The next one is validating from the perspective of your relationship or the we. I can understand why it would be hard for you to talk to me about your feelings, because we haven't always been in the habit of talking about the tough stuff. And the last one is to validate from your perspective, the I. I can imagine why you would be silent, because I haven't always been understanding or accepting of your feelings in the past. The you, we, I micro skill that is used in Emotion Coaching Silence really helps to connect and deepen the connection and also brings in the element of it's okay. If part of the reason they're silent is because something in your relationship or the way that you've approached their emotions before, to really sit with that, to allow that to be discussed, and brought in because what's the goal? To get them to open up.

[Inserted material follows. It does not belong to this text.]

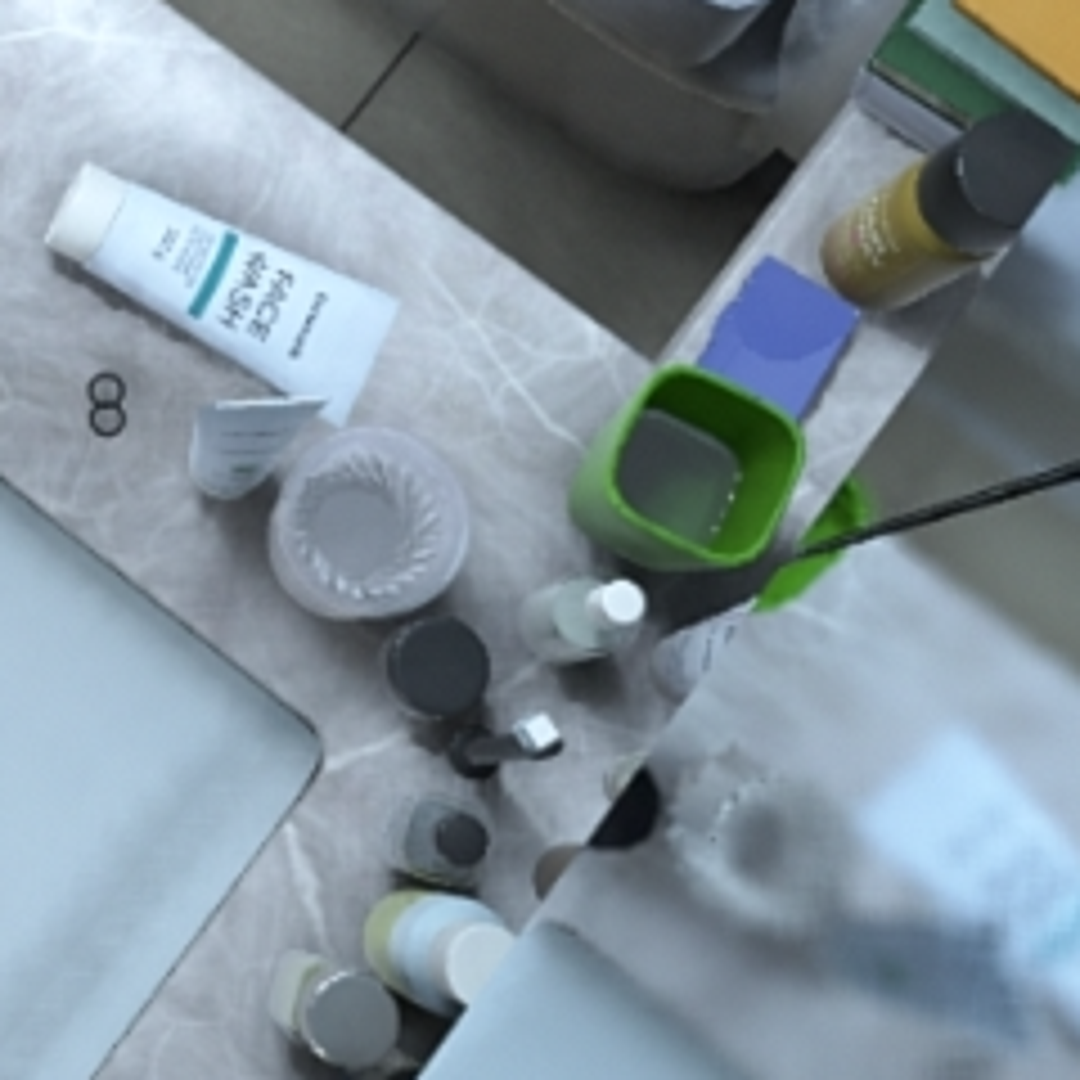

And if opening up starts with them saying, "Yes, you haven't always made this easy for me," well, that's the start. They're no longer silent. They're no longer shut down. And now you can start moving forward to unpacking what's really going on for them. So the next piece to this, after Emotion Coaching The Silence or the shutdown is to start targeting the emotions that might be underneath that state, so emotion coaching anger or sadness or loneliness or even hopelessness, whatever you believe might be underlying the resistance to open up. Remember, making guesses is often better than asking questions. If you can imagine that in that state, they are so overwhelmed, they don't know what they're feeling. If you just start to work through what they may be feeling, you can help them start to move through the emotion and be less locked into that process.

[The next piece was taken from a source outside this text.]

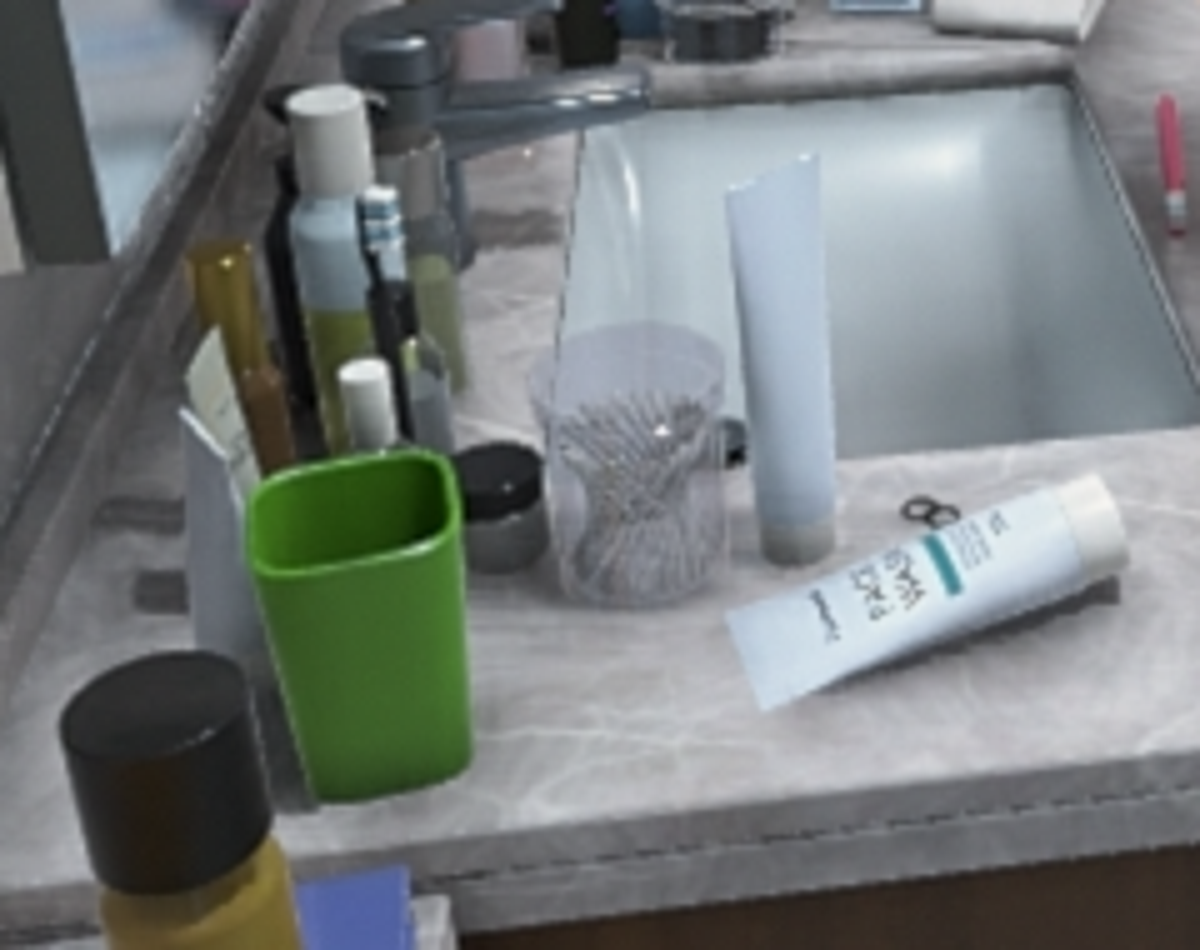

So make some guesses. These are not just darts at a dart board. They're precision darts. Assume that there's anger and anxiety and hopelessness underneath. You've known them. You've known what they've been through. This is that moment to bring in that knowledge. I can imagine that underneath the silence, you might be feeling angry because, because, because. And then move on to maybe sadness. I can imagine that underneath your resistance, to connect with me, you might be feeling sad because, because, because. Again, noting that for each emotion, you're going to bring forward at least two, ideally three becauses to really sit and help them process and move through the emotion. And then you could repeat that with fear and loneliness and hopelessness, so really helping to connect deeply to what they're afraid to express, to feel, and to bring into your relationship.

Your last step, step three, is to come forward with problem solving, but it's a little different with silence. In this step, you may want to communicate to your loved one that there's space for them to build trust with you, that they may not feel comfortable doing this yet, and they don't have to do it right now, that they could take the time they need to be more comfortable and more willing to open up in these ways, and that there's no pressure for them to engage with you in that moment, that you will be there whenever they're ready, and that your loved one has you no matter what. So these are really four components that can be very helpful to follow up to that validation step. This is really your support step.

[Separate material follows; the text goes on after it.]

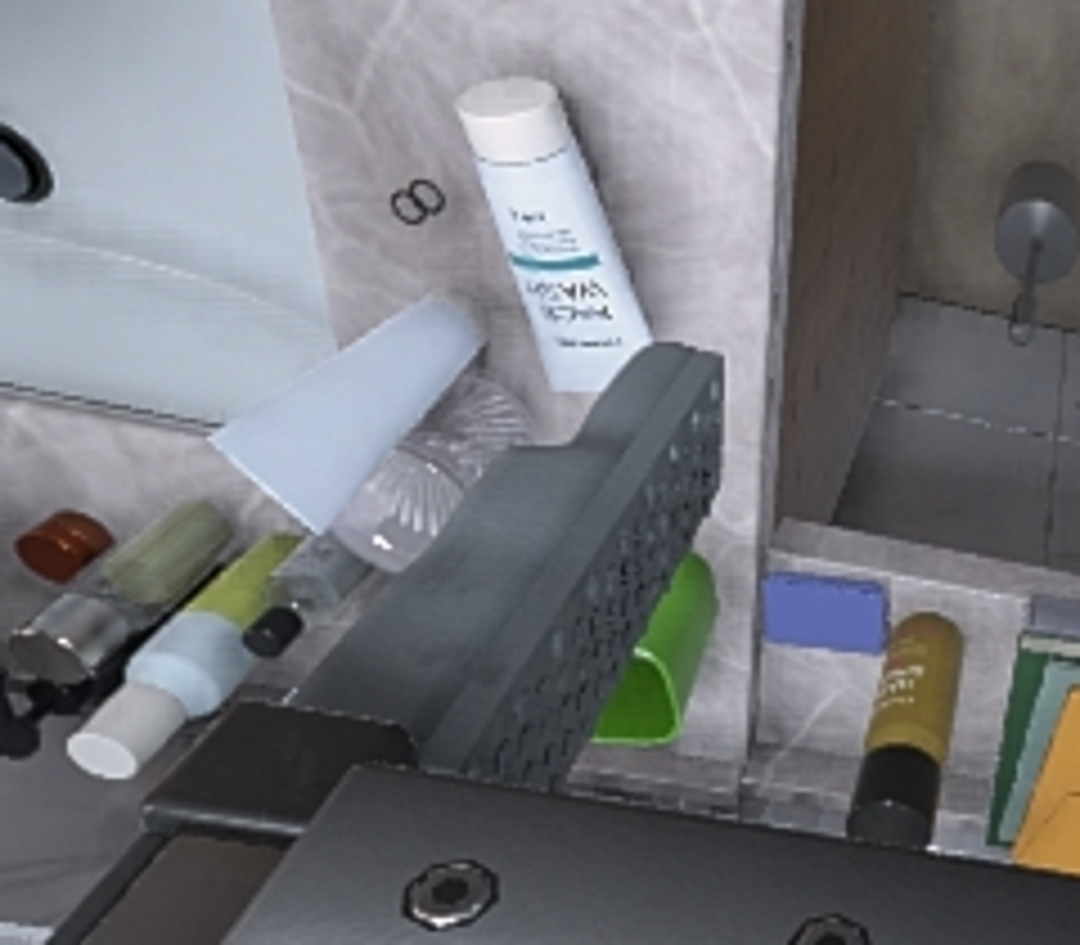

Meeting silence in this way conveys an understanding and respect for your loved one, and it goes a long way towards maintaining connection and even encouraging your loved one to eventually open up. In fact, we've found that it's difficult for many to remain in that silent, disconnected, or shut down state when met with this kind of unconditional support that you bring forward in validating the silence. I hope that this is helpful. I know this is incredibly painful, but this will give you some tools to be able to rely on that can help start to build that bridge to your loved one and to their vulnerability. Thank you.